Fete the Fellows
In early October, 2017, a trio of UVA Nursing faculty were inducted as Fellows of the American Academy of Nursing, among the highest professional honors a nurse may receive:
- Jann Balmer, clinical professor of nursing
- Beth Epstein, associate professor
- Richard Westphal, professor
The nation’s nearly 2,400 Fellows include leaders in education, management, practice and research who devote time and energy to the organization and engage with other health care leaders to transform the American health care system.
Balmer, Epstein and Westphal bring the School's national academy fellowships to 43, and its Fellows of the American Academy of Nursing to 30.
Balmer, an integral part of our Continuing Education programs as co-nurse planner, is a national expert on interprofessional education, chair of the ANCC commission on accreditation, and was the driver of the Alliance for Continuing Education in the Health Professions’ shift to include a nursing (not just medical) lens. In her dual role with the School of Medicine, where she’s director of Continuing Medical Education and an associate professor, she’s worked as an advisor to the School’s Leadership Partners in Healthcare Management program with Darden and a tireless champion of nurses.
Epstein, whose research focuses on pediatrics and moral distress, was a longtime NICU nurse before joining the School in 2007. A triple, `Hoo, widely-published and much-beloved by her students and colleagues, she earned the Lucie Kelly Faculty Leadership Award in 2012, the John Casteen Fellowship in Ethics in 2012, and the SON’s Alumni Excellence in Teaching Award in 2014. Last month, she was named to the American Society of Bioethics and Humanities board.
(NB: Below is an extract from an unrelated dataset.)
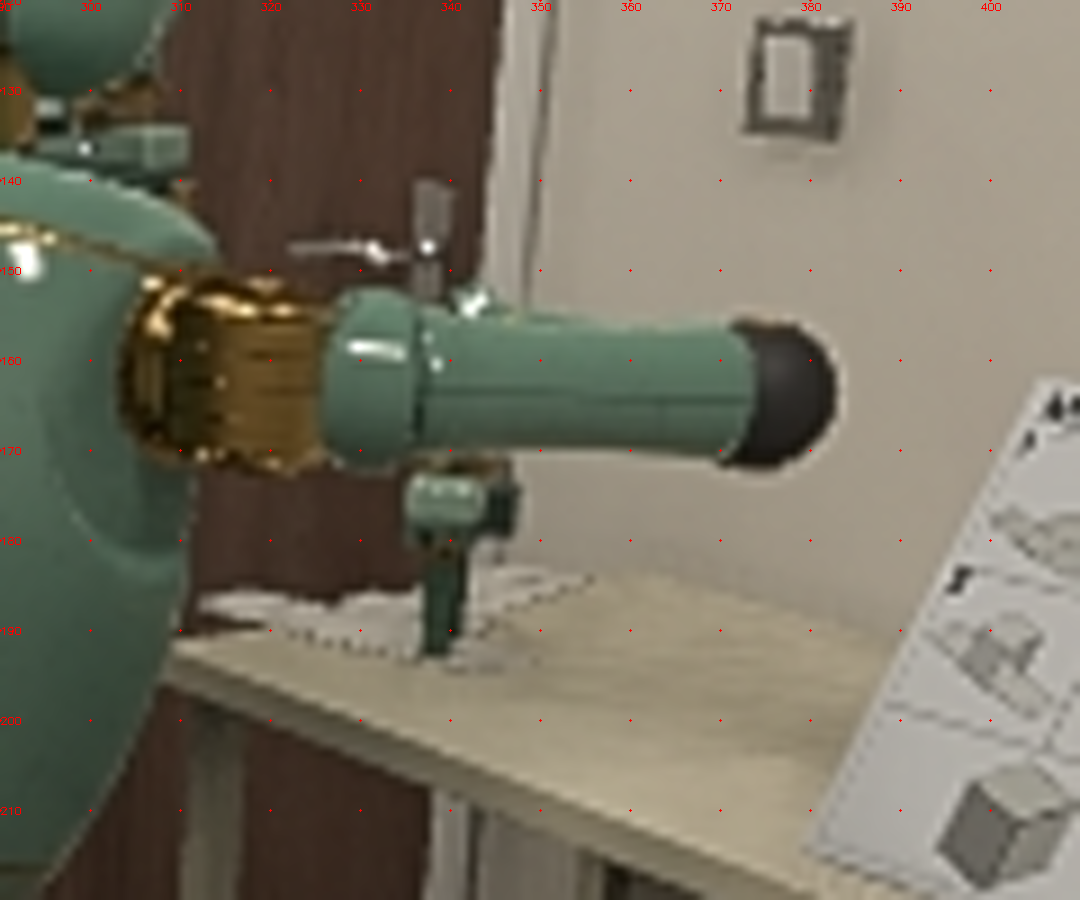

Westphal's four-year tenure at UVA belies his sizable impact. Prior to his 2013 arrival at UVA, he was head of the nursing research department at the Naval Medical Center in Portsmouth, Va., before becoming executive manager of the Navy and Marine Corps Psychological Health and Traumatic Brain Injury Programs at the Bureau of Medicine and Surgery and a captain in the U.S. Navy Nurse Corps. His important work on recognizing stress injuries among emergency personnel earned him, just last week, a regional award for outstanding contributions to EMS health and safety from the Thomas Jefferson EMS Council.